Thursday, 21 de November de 2024 ISSN 1519-7670 - Ano 24 - nº 1315

Dois pesos, duas medidas

No dia seguinte às manifestações populares de 13 de março, favoráveis ao impeachment da presidente Dilma Rousseff, o Estado de São Paulo trouxe na capa de sua edição a data “13/03/2016” como título à frente de uma foto panorâmica da Avenida Paulista colorida de verde e amarelo pelos milhares de manifestantes que a lotaram. Sem chamada alguma para qualquer outra matéria dentro do jornal, nem mesmo para a cobertura dos protestos. A capa aponta a data, mesmo sem usar palavras para isso, como histórica para a nação, o que é justificável, já que a presença de 500 mil manifestantes – segundo contagem do Datafolha – tratava-se do maior ato político da história de São Paulo. Estadão Capa 13.03

Quase seis meses depois, num cenário político bastante alterado pelo processo de impeachment aplicado em Dilma Rousseff, os manifestantes tomaram novamente a mesma Avenida Paulista. Desta vez, o pedido era pela saída de Michel Temer da presidência e a convocação de novas eleições diretas. É bem verdade que o número de pessoas era menor: 100 mil segundo a contagem dos próprios participantes, mas era de se esperar, de um jornal que preza – ou deveria prezar – pela isenção e imparcialidade em sua função de informar, um tratamento no mínimo proporcional em espaço editorial e com a mesma conotação. Não é o que vemos na capa que sucede a data das manifestações contra o governo de Michel Temer.

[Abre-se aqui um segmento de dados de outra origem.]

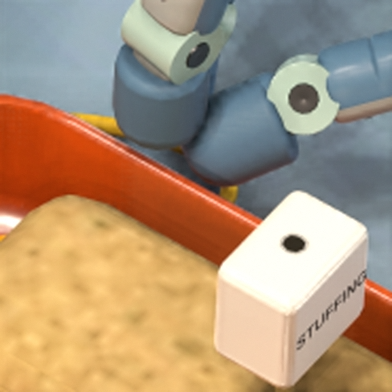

A chamada principal da capa do Estadão de 05 de setembro de 2016 é: “Governo acelera projeto de terceirização no Senado”, com uma linha fina que define o projeto de terceirização irrestrita de qualquer tipo de atividade profissional como “uma medida que representa redução de custos trabalhistas”. Há um texto de resumo de três colunas ressaltando o desejo do Governo de acelerar os trâmites de aprovação do projeto e uma quarta coluna com o título “visões opostas”, em que é mencionada primeiramente a opinião da Confederação Nacional das Indústrias: “reforma é um dos ‘avanços fundamentais’ para a melhora do ambiente de negócios”. Posteriormente, finalmente é exposta uma opinião contrária ao projeto, porém resumida em dez palavras: “Centrais sindicais dizem que o projeto só beneficia as empresas”.

Estadão Capa 05.09

Primeira Página do Estadão de 5/9/2016

Já na foto principal da capa, também um assunto que em nada tem conexão com as manifestações de 100 mil pessoas em São Paulo no dia anterior. O jornal preferiu dar destaque para a missa realizada em Roma, onde o Papa Francisco canonizou Madre Tereza de Calcutá. Certamente o critério utilizado para definir qual dos dois eventos merecia o destaque não foi o número de pessoas envolvidas, já que a missa de Roma também contou com 100 mil participantes. A diferença é que lá, ao contrário da Avenida Paulista, não eram 100 mil brasileiros, nem 100 mil moradores de São Paulo. Irônico para um jornal que se chama O Estado de São Paulo

5% do espaço da página

Outro fato do domingo que possui mais espaço na capa do Estadão do que as manifestações da Paulista é a aposentadoria do jogador de vôlei Serginho, da seleção brasileira. Evento que ocorreu em Brasília. Na parte central da capa, ainda é feita uma chamada um tanto quanto confusa para uma matéria sobre o vazamento, na Austrália, de dados de submarinos iguais aos que o Brasil comprou recentemente, e outra para a opinião de um empresário que afirma que Temer terá “condições para conduzir os ajustes necessários para o país”.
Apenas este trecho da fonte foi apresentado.